Mengenai selisih pencatatan dalam laporan keuangan tersebut wartawan TrenAsia.com mengonfirmasikan mengenai hal itu Corporate Secretary Wijaya Karya Mahendra Wijaya dan Head of Investor Relation Wijaya Karya William. Namun, hingga tulisan ini ditayangkan, kedua pihak yang menjadi juru bicara Perusahaan tersebut belum memberikan tanggapannya.
Adapun rincian selisih anggaran senilai Rp803 miliar itu meliputi selisih pada saldo ekuitas yang timbul akibat adanya perbedaan nilai pada beberapa komponen ekuitas, seperti perubahan ekuitas entitas anak, saldo defisit, dan kepentingan non-pengendali.
Pertama, menurut laporan terlihat perubahan Ekuitas Entitas Anak mengalami penurunan sebesar Rp56,5 miliar, kemudian saldo defisit mengalami peningkatan sebesar Rp67,7 miliar serta
kepentingan Non-Pengendali mengalami penurunan sebesar Rp11,2 miliar.
Kedua, dalam laporan keuangan Perseroan tersebut juga terlihat adanya selisih penyajian beban ebesar Rp115,1 miliar pada aset kerjasama operasi.
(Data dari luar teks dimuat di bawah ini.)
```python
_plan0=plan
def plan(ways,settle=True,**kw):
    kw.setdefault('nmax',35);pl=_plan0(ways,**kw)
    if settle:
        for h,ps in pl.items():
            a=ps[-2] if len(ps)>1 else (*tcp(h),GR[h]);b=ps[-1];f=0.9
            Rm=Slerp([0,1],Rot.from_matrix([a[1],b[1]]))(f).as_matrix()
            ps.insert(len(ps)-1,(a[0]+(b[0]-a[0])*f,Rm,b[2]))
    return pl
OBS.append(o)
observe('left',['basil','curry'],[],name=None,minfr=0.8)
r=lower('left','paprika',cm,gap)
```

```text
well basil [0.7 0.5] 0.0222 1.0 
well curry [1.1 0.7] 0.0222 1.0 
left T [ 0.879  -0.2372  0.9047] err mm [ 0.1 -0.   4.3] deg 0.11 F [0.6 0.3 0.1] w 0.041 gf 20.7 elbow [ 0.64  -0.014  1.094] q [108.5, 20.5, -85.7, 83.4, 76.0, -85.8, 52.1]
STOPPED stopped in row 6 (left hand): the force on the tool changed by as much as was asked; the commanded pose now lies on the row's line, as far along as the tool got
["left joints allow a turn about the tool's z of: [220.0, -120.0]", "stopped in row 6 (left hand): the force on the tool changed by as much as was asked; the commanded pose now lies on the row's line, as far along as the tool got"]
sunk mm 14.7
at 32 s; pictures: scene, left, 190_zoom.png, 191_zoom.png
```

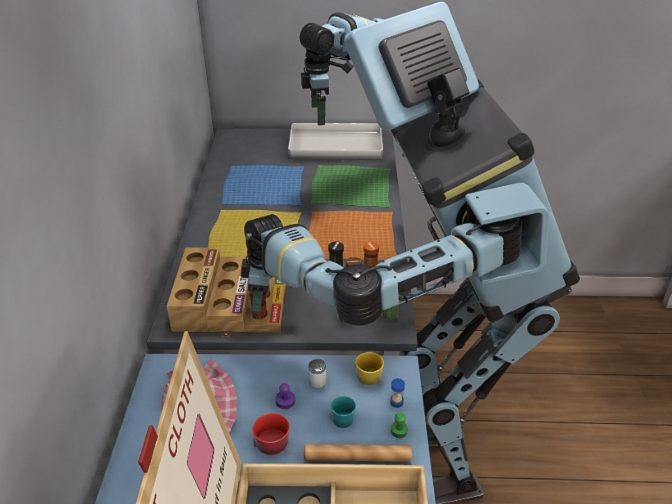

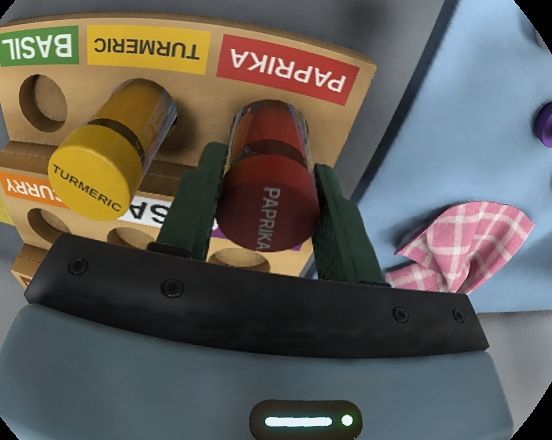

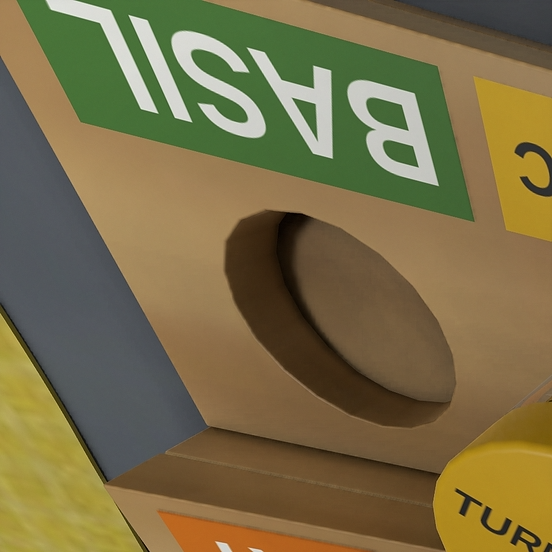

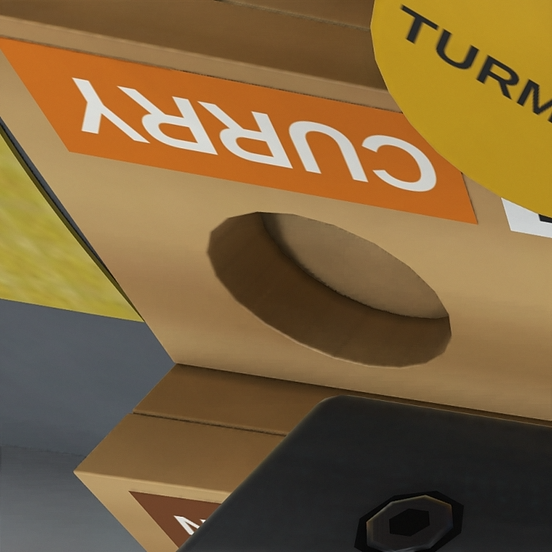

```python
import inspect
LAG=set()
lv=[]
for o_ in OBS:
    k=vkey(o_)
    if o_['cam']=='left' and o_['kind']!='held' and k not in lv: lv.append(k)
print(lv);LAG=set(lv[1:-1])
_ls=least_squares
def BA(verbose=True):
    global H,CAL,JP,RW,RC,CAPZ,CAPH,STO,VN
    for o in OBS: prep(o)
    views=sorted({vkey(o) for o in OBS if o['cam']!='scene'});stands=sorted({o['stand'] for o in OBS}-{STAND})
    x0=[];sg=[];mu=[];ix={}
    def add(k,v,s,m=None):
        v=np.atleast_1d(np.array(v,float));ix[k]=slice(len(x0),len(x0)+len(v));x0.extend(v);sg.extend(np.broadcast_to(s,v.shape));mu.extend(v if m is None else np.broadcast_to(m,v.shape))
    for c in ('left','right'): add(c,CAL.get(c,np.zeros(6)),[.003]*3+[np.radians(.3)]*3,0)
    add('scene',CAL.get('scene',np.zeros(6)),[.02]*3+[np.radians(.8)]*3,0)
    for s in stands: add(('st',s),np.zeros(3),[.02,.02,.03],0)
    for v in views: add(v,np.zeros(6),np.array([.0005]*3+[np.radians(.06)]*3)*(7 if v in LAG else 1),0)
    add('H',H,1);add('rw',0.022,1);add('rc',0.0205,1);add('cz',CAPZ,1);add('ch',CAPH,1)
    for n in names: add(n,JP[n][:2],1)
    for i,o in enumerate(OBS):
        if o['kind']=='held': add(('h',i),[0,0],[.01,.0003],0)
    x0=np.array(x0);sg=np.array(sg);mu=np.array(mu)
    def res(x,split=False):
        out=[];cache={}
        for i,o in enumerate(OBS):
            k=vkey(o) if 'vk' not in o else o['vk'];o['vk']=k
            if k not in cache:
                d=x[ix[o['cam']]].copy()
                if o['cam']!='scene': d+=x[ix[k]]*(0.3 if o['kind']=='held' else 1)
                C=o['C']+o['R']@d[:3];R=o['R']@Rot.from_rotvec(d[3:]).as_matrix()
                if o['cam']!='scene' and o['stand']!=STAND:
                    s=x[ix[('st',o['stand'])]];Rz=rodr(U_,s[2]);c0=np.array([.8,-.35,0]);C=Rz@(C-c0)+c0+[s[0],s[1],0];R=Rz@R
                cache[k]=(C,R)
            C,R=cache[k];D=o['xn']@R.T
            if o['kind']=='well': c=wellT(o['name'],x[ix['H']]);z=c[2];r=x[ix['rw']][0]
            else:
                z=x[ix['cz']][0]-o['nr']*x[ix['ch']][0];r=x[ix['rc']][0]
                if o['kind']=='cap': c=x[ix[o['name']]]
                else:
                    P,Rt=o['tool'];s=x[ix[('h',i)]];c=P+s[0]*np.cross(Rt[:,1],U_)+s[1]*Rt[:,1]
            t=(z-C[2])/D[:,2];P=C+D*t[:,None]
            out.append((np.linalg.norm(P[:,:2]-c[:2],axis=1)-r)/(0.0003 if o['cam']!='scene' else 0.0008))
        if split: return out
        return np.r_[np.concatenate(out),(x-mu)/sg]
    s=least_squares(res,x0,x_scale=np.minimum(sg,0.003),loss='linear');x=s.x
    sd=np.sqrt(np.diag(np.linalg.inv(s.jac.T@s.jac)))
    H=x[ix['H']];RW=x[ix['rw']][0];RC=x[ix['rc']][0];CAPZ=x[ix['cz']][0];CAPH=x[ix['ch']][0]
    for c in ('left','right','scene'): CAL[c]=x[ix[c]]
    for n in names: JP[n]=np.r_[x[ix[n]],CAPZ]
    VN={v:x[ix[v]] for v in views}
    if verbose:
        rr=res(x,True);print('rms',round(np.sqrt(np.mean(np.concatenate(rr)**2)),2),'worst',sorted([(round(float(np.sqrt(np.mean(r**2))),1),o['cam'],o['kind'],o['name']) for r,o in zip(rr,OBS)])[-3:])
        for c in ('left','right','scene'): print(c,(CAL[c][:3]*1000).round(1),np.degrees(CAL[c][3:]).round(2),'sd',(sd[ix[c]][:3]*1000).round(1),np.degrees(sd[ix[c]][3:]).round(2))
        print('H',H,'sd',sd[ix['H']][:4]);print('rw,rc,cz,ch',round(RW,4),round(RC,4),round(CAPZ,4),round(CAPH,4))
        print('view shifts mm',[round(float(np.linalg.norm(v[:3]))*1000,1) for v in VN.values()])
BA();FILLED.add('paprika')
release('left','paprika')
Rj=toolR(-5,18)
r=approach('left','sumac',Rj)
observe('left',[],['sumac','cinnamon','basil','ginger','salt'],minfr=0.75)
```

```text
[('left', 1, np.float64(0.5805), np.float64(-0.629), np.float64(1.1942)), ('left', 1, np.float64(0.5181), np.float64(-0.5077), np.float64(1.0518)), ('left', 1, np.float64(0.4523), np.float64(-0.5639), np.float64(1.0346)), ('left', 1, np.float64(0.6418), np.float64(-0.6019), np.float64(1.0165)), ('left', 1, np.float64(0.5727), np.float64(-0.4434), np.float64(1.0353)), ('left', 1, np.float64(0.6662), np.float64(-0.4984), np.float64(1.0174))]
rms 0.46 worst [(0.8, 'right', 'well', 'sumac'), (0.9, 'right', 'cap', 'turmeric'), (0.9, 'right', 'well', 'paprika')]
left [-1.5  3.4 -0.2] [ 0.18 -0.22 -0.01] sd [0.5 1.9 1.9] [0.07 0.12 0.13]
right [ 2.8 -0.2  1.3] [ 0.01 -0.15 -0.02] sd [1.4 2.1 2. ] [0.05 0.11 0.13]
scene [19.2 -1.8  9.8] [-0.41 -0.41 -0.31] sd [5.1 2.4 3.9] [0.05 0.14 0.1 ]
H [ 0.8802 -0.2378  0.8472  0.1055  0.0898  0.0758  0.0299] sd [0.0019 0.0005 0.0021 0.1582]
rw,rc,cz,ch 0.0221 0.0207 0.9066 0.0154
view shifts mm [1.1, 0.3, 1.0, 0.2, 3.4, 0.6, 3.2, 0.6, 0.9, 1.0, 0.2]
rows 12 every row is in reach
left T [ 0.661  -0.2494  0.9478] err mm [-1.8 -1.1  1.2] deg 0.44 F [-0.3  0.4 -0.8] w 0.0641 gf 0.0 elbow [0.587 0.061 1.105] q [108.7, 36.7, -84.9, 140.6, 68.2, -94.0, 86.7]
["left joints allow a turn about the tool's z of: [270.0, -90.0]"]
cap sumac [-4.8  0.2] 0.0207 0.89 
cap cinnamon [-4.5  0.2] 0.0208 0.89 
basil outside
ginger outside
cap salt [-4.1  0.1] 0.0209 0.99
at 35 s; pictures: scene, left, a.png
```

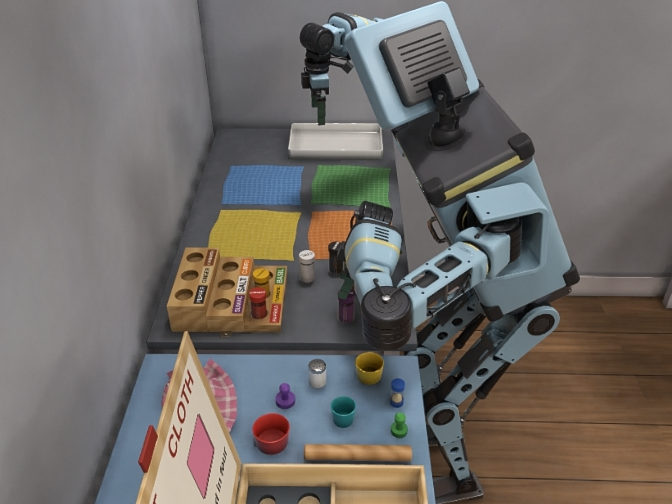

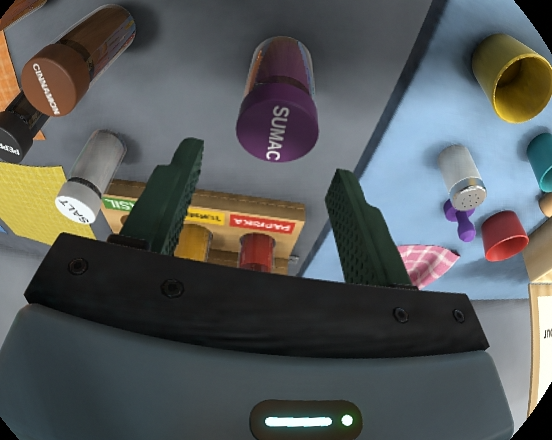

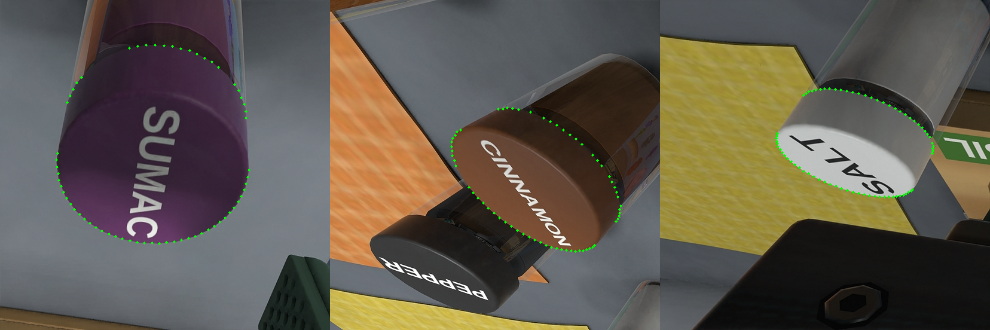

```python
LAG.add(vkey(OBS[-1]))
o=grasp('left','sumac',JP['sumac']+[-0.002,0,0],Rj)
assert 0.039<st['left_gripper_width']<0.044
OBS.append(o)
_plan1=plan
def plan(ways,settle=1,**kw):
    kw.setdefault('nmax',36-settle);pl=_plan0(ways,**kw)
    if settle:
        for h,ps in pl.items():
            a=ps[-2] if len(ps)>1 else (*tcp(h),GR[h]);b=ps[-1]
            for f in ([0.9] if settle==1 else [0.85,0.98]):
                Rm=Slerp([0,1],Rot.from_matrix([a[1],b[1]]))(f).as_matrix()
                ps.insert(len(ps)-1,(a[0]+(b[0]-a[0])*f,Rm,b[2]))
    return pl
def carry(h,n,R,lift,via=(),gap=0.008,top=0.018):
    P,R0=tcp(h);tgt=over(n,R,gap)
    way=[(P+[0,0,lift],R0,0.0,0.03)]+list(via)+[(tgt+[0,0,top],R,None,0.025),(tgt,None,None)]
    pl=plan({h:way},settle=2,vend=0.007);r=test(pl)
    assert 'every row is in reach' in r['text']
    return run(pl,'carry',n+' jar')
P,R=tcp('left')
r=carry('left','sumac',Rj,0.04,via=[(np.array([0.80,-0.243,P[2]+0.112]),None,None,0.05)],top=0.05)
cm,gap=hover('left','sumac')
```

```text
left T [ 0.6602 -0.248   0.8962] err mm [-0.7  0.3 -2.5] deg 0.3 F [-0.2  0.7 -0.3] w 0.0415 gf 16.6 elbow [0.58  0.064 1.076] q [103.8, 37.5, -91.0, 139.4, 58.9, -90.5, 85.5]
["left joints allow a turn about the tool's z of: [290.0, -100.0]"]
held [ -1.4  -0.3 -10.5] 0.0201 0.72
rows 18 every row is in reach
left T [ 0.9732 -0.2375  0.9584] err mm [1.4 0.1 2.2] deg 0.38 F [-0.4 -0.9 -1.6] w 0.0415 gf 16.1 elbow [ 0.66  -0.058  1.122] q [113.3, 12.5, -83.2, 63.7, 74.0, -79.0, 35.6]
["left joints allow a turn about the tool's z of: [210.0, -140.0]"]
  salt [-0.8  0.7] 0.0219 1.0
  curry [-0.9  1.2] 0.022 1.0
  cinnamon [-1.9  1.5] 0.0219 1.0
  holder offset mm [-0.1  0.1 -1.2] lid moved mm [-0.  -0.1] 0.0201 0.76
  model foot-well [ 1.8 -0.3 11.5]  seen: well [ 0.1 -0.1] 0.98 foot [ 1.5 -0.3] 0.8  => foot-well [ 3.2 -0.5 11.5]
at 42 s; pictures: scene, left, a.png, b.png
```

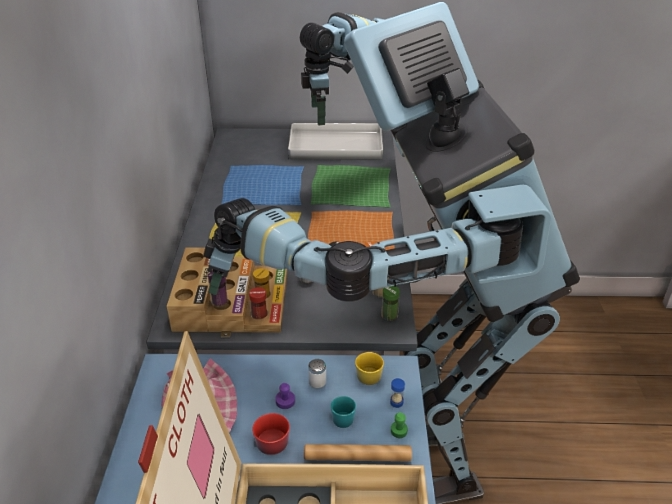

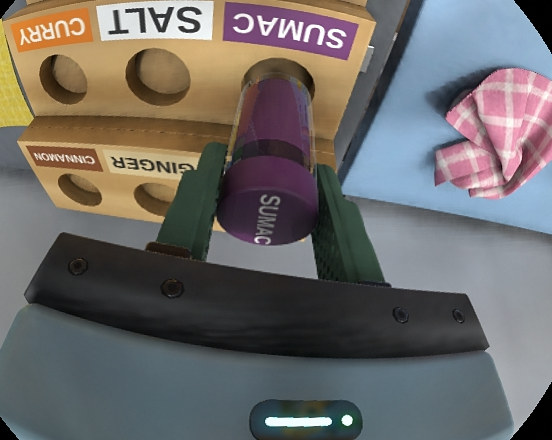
Dalam laporan auditor disebutkan bahwa beban penyusutan ini seharusnya dicatat pada laporan laba rugi, namun justru hanya tercatat pada catatan akumulasi penyusutan.
Kondisi ini menyebabkan laporan keuangan tidak sepenuhnya mencerminkan beban penyusutan pada periode tersebut, sehingga menyebabkan adanya perbedaan nilai pada laporan laba rugi.
Ketiga, adanya selisih atas penghapusan Pekerjaan Dalam Proses Konstruksi (PDPK)di mana dalam laporan itu terdapat perbedaan antara pengurangan yang dicatat dalam daftar PDPK dan yang dicatat dalam laporan laba rugi, dengan selisih sebesar Rp296,8 miliar.
Dalam laporan keuangan, penghapusan pada daftar aset PDPK tercatat sebesar Rp1,05 triliun, sedangkan penghapusan pada catatan laba rugi tercatat sebesar Rp763,1 miliar. Perbedaan ini menghasilkan selisih yang signifikan, yang turut menyumbang pada nilai penyimpangan laporan keuangan keseluruhan.
Keempat, terlihat adanya selisih akibat Penghapusan Properti Investasi, dimana, dalam laporan tersebut terlihat perbedaan antara properti yang dihapuskan dalam daftar aset dengan pengakuan biaya pada laporan laba rugi. Penghapusan properti investasi ini mengakibatkan selisih sebesar Rp391,3 miliar.
Faktor yang mempengaruhi selisih ini di antaranya adalah penghapusan pada daftar properti sebesar Rp649,9 miliar dan pembatalan pembelian properti investasi sebesar Rp258,6 miliar. Hal ini menunjukkan adanya perbedaan antara pengakuan aset dengan pengakuan biaya yang berdampak pada laporan laba rugi secara keseluruhan.